Just as reports started to emerge that due to improved security systems, cryptocurrency-related crimes are getting lower, the SEC has charged the founder of a major crypto lending platform with a $2-billion fraud.
The SEC has charged BitConnect founder Satish Kumbhani, an Indian national, with fraud for lying about the exchange’s ability to generate profits and violating registration laws meant to protect investors.
"We allege that these defendants unlawfully sold unregistered digital asset securities by actively promoting the BitConnect lending program to retail investors," said Lara Shalov Mehraban, Associate Regional Director of SEC's New York Regional Office.
In a lawsuit in Manhattan federal court, the SEC said investors in a BitConnect "lending programme were told BitConnect used a volatility software trading bot that could generate returns of 40 percent per month, and were given fictitious returns showing 3,700 percent annualised gains”.
Investors ended up losing much of their money after the price of BitConnect Coin sank 92 percent in early 2018.
The scheme is believed to be the largest cryptocurrency fraud ever charged criminally.
The SEC also charged promoter Glenn Arcaro and his firm Future Money Ltd with fraudulently receiving more than $24 million in “referral commissions”.
The lawsuit comes more than three years after BitConnect was forced to shut down after regulatory warnings and allegations of fraud.
Also, earlier this year, the SEC sued three BitConnect promoters, who received BCC tokens for attracting new investors to the scheme.
In 2019, cryptocurrency theft skyrocketed year-over-year, with losses from digital currency crime topping $4.4 billion, a 150% increase over the first nine months of 2018.
In 2020, due mainly to improved security, crimes targeting the cryptocurrency sector dropped by more than half compared to the previous year.

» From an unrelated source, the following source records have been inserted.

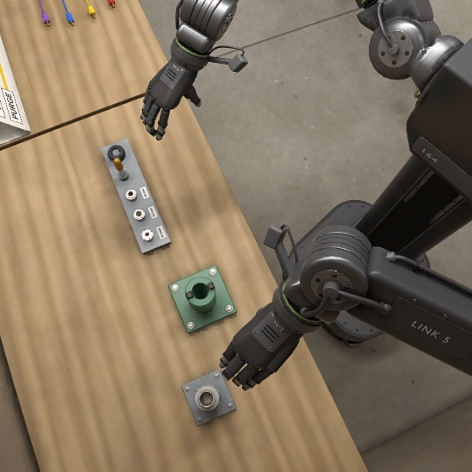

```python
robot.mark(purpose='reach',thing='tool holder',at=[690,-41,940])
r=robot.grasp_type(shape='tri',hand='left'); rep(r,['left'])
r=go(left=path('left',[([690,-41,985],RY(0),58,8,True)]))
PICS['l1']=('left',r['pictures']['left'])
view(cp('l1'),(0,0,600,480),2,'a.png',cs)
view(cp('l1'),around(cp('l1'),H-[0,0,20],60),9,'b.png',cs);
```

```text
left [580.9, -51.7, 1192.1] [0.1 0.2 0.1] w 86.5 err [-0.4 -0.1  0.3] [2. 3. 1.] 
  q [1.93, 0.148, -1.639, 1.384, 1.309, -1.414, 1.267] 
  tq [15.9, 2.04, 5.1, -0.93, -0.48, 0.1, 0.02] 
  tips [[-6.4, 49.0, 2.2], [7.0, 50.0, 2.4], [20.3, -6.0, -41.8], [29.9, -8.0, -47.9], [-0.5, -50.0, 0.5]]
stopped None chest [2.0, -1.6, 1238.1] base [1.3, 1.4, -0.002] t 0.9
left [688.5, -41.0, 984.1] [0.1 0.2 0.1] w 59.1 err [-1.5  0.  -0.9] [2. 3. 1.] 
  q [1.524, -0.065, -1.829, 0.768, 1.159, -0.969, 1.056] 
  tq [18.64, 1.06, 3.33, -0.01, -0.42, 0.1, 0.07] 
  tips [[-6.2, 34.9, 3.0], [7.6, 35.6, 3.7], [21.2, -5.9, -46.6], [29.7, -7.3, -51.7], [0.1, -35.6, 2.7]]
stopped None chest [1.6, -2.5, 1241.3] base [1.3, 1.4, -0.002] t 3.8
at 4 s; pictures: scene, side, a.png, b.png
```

CipherTrace, a cryptocurrency crime and anti-money laundering report, reported that losses from cryptocurrency theft, hacks, and fraud fell 57% to $1.9 billion.
Over the past couple of years, cryptocurrency has been linked to criminal activities such as Ponzi schemes, extortion, theft, and money-laundering. The currency of choice is bitcoin, which accounts for 95% of illicit cryptocurrency transactions.

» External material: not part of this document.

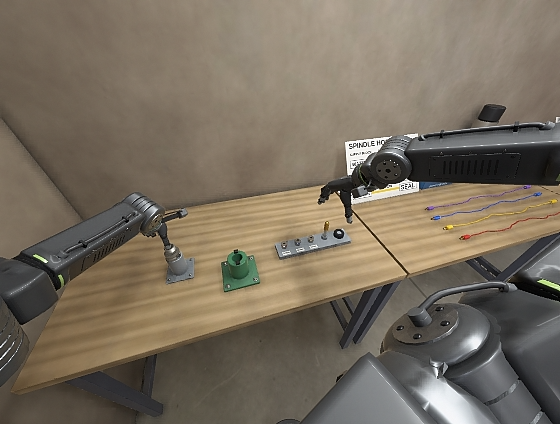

Still, bitcoin addresses with known criminal connections transferred at least $3.5 billion of the virtual currency in 2020, which is less than 1% of cryptocurrency transactions. The traditional banking system is more stringent; however, that has not stopped major global banks from seeing trillions of dollars in "suspicious" transactions.
Last year, a Ponzi scheme called WoToken defrauded investors out of $1.1 billion, accounting for 58% of the year’s major crime volume.
Last November, a Chinese court sentenced five individuals up to nine years in prison in connection with their involvement in the WoToken scam that defrauded over 700,000 Chinese citizens.
In July, the SEC accused an 86-year-old woman and her son of being part of a Ponzi scheme involving false promises of sophisticated supercomputers and AI to invest in securities trading and cryptocurrency.
According to the SEC, the pair trapped hundreds of investors with promises of guaranteed annual returns of up to 30% plus monthly compounded interest. They made away with more than $12 million in the end.